Transportation and Climate Initiative would likely require fuel suppliers to pay for each ton of carbon dioxide that burning their products would produce. Costs would presumably be passed on to consumers. The announcement says revenues would go toward improving transportation infrastructure and low-emissions alternatives to cars, trucks and buses. The program could raise $1.5 billion to $6 billion per year, by one estimate.”

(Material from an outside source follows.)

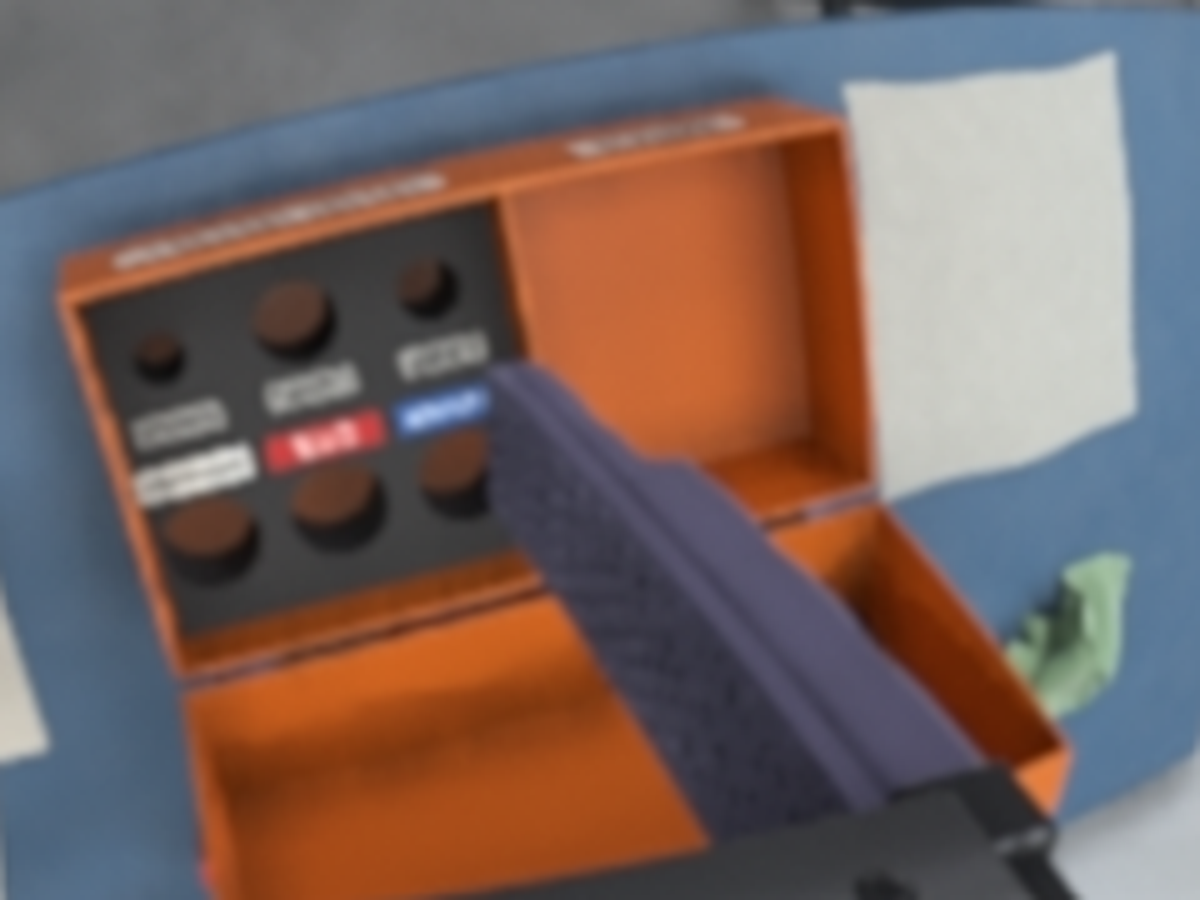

Op-Ed: New Jersey Can’t Afford to Miss Out on Benefits of Electric Vehicles New Jersey Spotlight, commentary,January 9, 2019. “It is widely understood that transportation is the largest source of greenhouse gas emissions in the state, responsible for nearly half of such pollutants — with three-quarters of that coming from the on-road use of gasoline, predominantly in cars. Last month, Gov. Phil Murphy pledged with eight other northeastern and Mid-Atlantic governors and the District of Columbia to develop a regional strategy to reduce transportation emissions, following the Transportation Climate Initiative (TCI) listening sessions. This follows earlier demonstrations that the Murphy administration is taking climate change seriously. Prudent and timely investments kick off dividends, and there is much to be gained back from the investments proposed in the bill. Not only will EV owners save in fuel (estimated 4 cents per mile versus 12 cents per gas-fueled mile) as well as lower repair costs; this important transition will also benefit every electric customer and society at large. This can easily be classified as a “win-win-win” for the state.”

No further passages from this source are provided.